PharmCare SaaS Service Agreement

By subscribing to the PharmCare services (the “Services”) provided by PharmCare and its affiliates (collectively, “PharmCare”) in relation with the PharmCare SaaS solution (the “Software”), hosted on PharmCare’s Cloud platforms (the “Cloud Platform”), you (the “Subscriber”) are agreeing to be bound by the following terms and conditions (the “Agreement”).

1. Terminology & Scope

  • “Software”: The PharmCare SaaS solution and any associated modules or APIs provided by the Provider.

  • “Services”: Provision of access to the Software, hosting, and standard system support.

  • “Subscription Period”: One year from the Effective Date, automatically renewing for successive one-year terms unless terminated in accordance with this Agreement.

2. Subscription Fees & Payment

2.1 Payment Terms: Subscription fees are billed annually in advance. Access to the Services is subject to the receipt of full payment of the invoice.

2.2 New/Renewed Licenses: Fees apply to both initial subscriptions and subsequent renewals. The Provider reserves the right to modify fees for any renewal period by providing at least 30 days’ notice prior to the end of the current term.

3. Refund Policy

3.1 Termination by Subscriber: The Subscriber may terminate the Service at any time. However, no refund of pre-paid fees shall be granted for the remaining duration of the Subscription Period.

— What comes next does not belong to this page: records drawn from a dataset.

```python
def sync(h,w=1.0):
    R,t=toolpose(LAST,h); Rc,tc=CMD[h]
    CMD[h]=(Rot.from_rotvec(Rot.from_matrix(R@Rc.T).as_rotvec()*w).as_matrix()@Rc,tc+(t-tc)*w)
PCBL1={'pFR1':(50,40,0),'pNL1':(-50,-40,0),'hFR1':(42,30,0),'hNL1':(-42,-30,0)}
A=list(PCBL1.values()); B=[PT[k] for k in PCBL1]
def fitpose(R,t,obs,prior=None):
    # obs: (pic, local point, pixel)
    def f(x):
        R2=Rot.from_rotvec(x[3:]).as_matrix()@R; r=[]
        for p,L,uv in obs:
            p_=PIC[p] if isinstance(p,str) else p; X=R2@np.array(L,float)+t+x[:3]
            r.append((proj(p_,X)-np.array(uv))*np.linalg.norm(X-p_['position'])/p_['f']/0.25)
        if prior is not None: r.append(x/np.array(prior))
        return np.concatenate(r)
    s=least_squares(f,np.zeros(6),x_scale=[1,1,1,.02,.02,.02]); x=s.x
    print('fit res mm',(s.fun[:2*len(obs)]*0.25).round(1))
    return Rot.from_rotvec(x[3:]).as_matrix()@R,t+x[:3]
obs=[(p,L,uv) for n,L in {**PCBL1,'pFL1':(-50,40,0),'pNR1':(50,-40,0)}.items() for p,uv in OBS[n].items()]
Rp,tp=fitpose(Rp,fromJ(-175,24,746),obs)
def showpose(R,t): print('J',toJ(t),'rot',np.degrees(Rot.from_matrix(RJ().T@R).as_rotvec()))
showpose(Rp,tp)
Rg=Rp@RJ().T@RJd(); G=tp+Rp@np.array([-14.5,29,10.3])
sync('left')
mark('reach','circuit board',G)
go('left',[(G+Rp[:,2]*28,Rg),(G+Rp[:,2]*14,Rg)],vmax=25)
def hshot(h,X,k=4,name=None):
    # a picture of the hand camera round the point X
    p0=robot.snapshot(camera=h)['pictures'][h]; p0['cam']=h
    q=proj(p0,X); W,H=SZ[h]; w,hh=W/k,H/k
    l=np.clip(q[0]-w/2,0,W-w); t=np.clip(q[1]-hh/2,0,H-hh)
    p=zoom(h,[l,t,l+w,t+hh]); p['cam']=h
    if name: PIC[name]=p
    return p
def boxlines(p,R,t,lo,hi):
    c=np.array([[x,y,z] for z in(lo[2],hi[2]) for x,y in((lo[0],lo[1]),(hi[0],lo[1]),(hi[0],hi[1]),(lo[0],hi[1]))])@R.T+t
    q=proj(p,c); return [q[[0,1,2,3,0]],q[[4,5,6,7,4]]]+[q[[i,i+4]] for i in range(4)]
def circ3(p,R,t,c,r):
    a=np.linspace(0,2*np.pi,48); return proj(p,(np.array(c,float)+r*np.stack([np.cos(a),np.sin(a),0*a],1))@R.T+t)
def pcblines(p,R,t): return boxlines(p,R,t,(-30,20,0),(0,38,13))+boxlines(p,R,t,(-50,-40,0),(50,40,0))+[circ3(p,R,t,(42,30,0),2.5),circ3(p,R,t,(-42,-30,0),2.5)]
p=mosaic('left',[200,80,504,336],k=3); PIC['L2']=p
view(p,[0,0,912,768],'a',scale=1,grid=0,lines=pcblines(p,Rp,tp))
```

3.2 Termination by PharmCare: If PharmCare terminates this Agreement for convenience (without cause), PharmCare shall provide a pro-rata refund of the unused portion of the annual license fee.

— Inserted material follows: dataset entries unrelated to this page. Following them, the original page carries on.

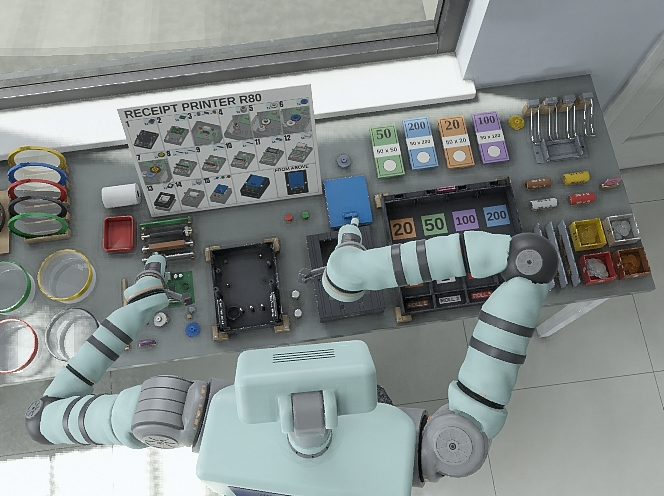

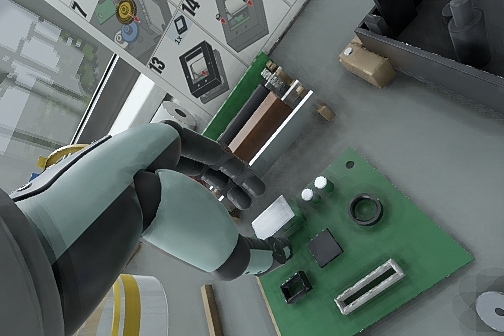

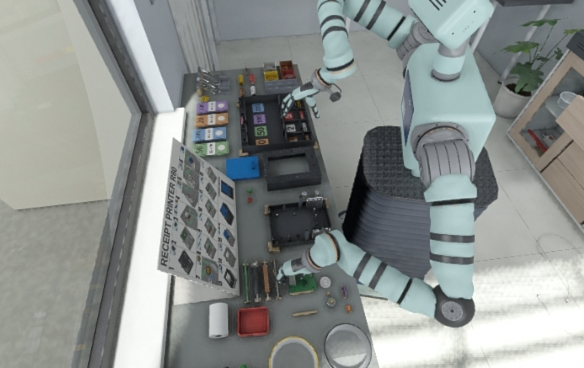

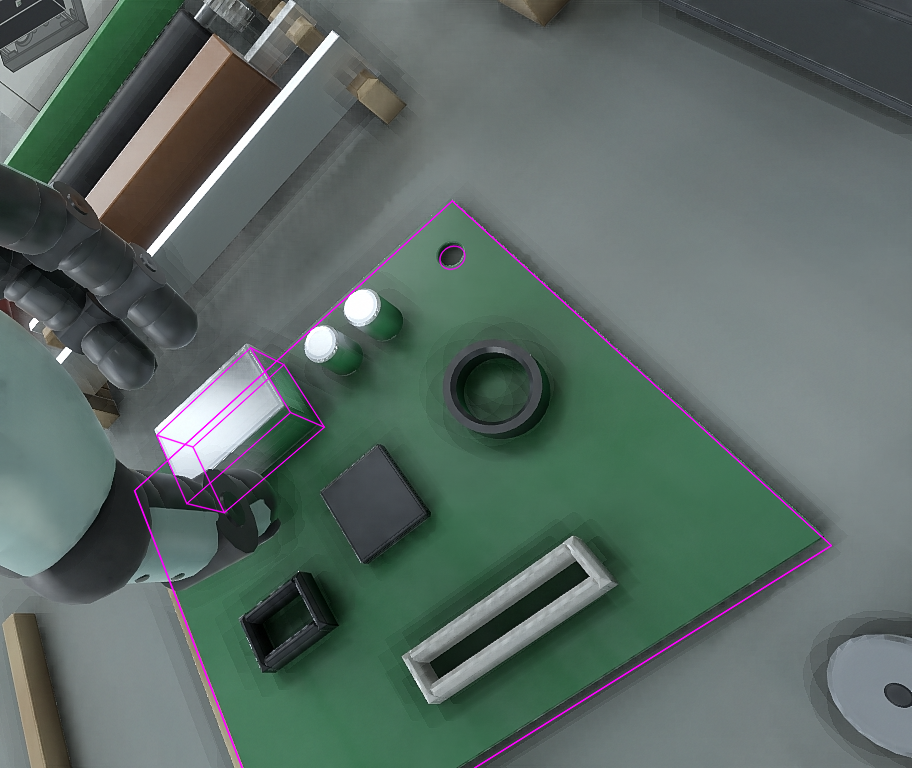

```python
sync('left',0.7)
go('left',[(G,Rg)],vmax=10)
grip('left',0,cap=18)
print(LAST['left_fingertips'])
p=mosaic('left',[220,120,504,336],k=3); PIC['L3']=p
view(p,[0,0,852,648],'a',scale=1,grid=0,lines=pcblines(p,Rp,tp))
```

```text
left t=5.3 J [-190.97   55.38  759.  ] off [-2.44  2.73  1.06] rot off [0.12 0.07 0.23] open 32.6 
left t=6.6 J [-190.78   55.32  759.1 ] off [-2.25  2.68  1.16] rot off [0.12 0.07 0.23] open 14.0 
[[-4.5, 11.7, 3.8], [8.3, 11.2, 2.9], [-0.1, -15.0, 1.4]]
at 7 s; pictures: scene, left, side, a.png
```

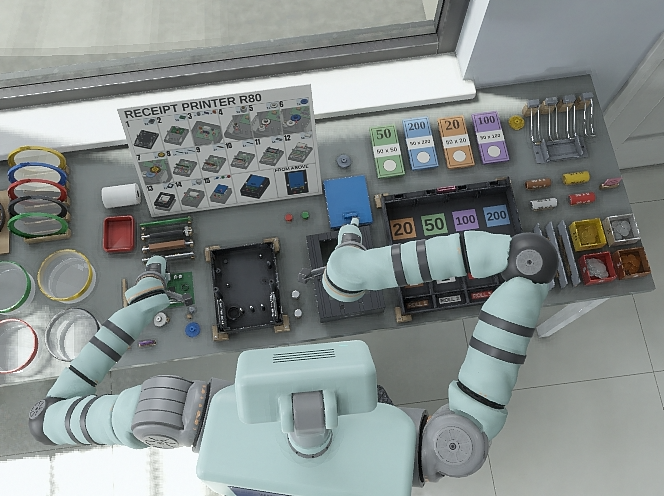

3.3 Termination for Cause: No refund will be issued if the Agreement is terminated by the Provider due to the Subscriber’s breach (e.g., non-payment, violation of laws, or unauthorized reverse engineering).

4. Warranties

4.1 Provider Warranty: PharmCare warrants that the Services will perform substantially in accordance with the standard documentation provided at https://www.pharmcare.app/system-support/.

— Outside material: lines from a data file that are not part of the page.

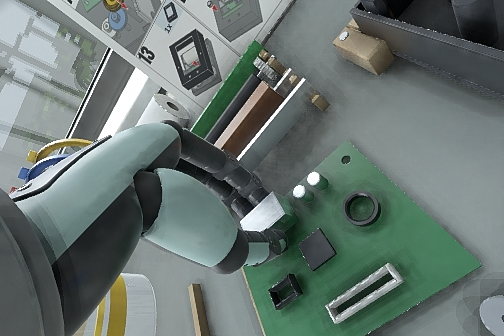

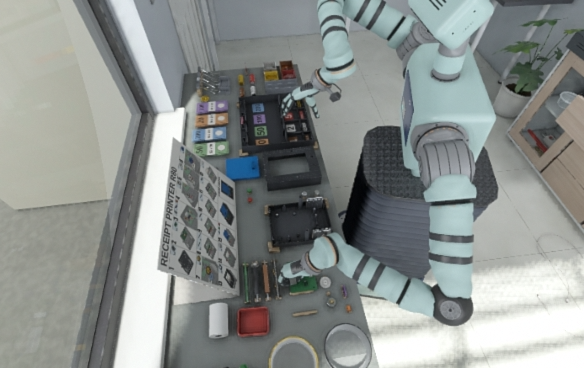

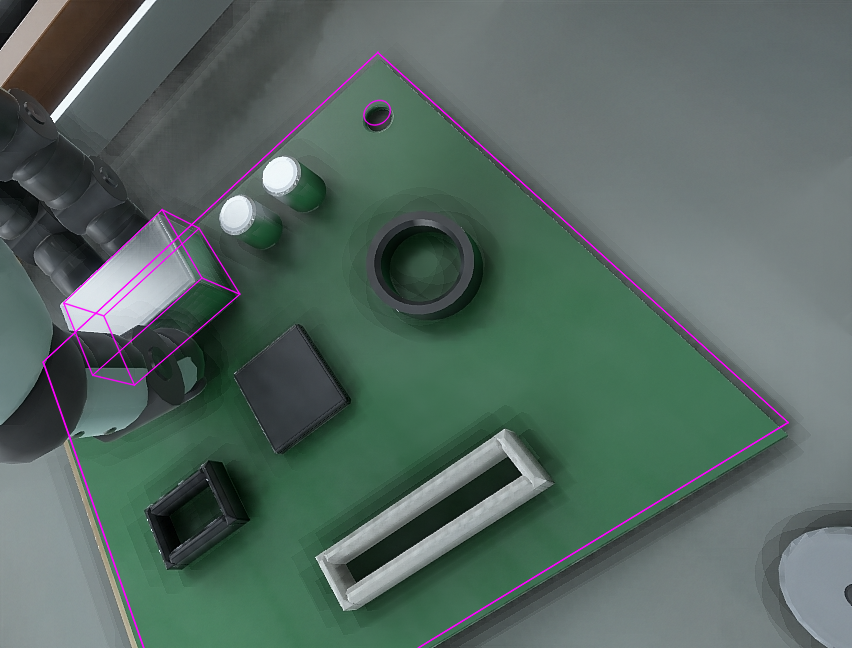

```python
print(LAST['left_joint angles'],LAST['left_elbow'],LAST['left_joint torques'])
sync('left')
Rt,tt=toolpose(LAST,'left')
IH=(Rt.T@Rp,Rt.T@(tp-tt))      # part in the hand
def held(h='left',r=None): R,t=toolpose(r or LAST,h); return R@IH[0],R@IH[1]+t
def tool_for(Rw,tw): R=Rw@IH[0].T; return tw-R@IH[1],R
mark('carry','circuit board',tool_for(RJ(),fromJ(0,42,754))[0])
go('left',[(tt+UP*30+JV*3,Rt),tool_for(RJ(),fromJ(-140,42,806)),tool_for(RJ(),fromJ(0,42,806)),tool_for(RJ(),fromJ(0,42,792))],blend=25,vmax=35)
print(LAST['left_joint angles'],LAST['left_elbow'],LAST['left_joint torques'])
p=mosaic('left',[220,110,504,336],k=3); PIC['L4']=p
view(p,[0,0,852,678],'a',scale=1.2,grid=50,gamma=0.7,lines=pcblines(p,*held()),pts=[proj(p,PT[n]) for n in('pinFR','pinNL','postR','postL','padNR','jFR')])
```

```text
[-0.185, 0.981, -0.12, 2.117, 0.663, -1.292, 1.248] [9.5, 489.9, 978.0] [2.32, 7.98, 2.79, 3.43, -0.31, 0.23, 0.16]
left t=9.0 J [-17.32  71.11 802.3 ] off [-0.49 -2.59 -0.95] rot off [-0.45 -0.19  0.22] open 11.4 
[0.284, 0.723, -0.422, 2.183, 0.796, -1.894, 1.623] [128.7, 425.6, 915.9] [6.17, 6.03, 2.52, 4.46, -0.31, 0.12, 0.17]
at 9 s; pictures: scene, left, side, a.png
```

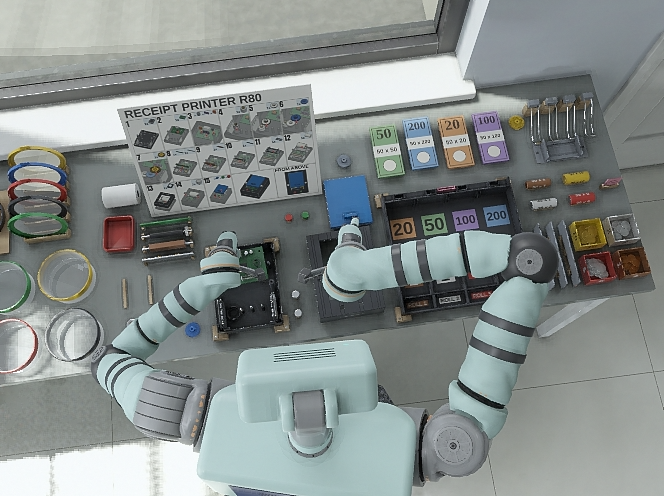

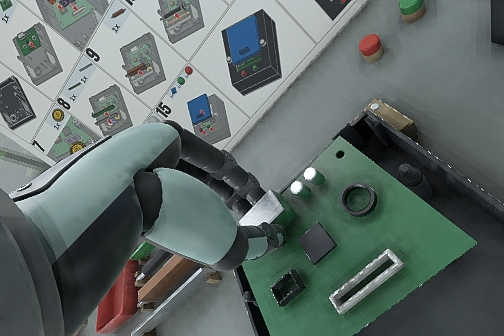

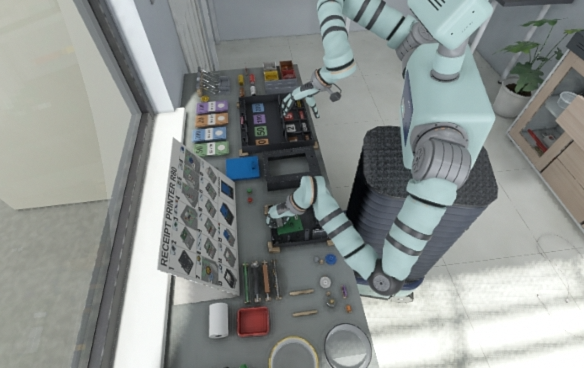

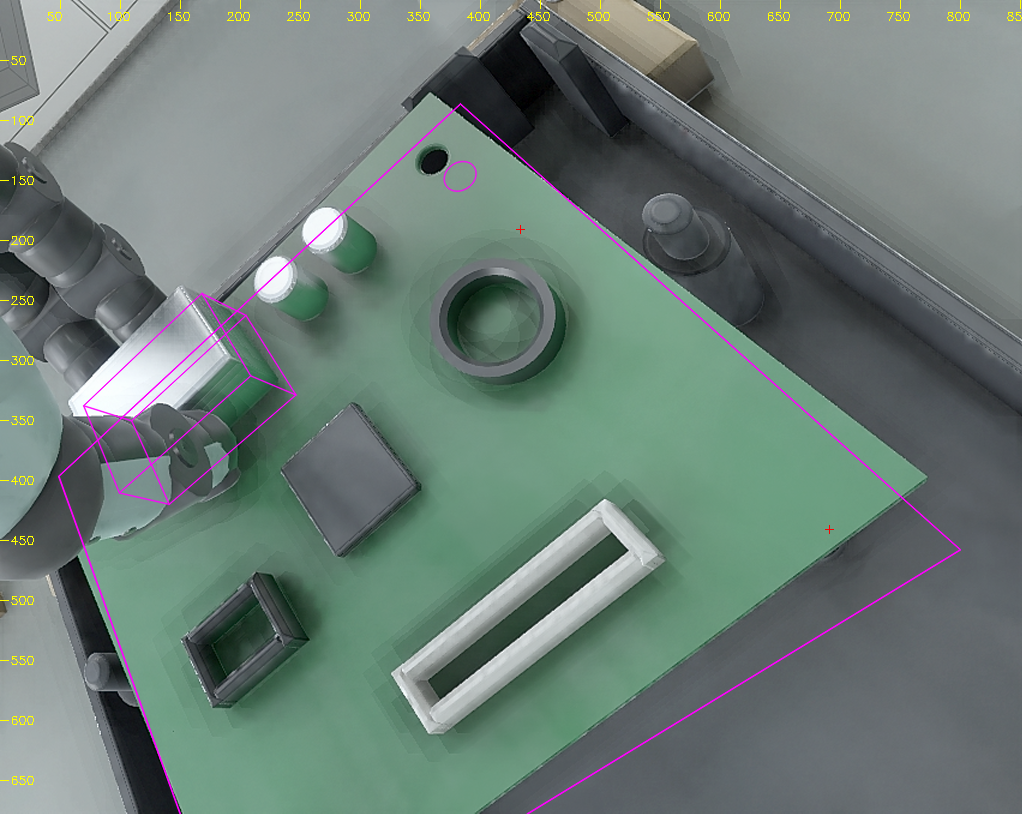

4.2 Subscriber Warranty: The Subscriber warrants that they possess all necessary licenses to practice pharmacy or healthcare in Hong Kong and that their use of the data complies with the Personal Data (Privacy) Ordinance.

5. Disclaimers

5.1 “As-Is” Basis: To the maximum extent permitted by law, the Services are provided “as is” and “as available” without warranties of any kind, either express or implied.

5.2 Professional Responsibility: PharmCare is a clinical management and administrative tool. It is not a substitute for professional medical judgment. The Subscriber remains solely responsible for the verification of drug interactions, dosages, and patient clinical outcomes.

6. Limitation of Liability

6.1 Indirect Damages: PharmCare shall not be liable for any indirect, incidental, or consequential damages, including loss of data, loss of profits, or business interruption.

6.2 Liability Cap: PharmCare’s total aggregate liability for all claims arising out of this Agreement shall be limited to the total amount paid by the Subscriber for the Services during the 12 months immediately preceding the claim.

7. Data Ownership & Privacy

7.1 Ownership: The Subscriber remains the sole owner of all data and content uploaded to the Service (“Subscriber Data”).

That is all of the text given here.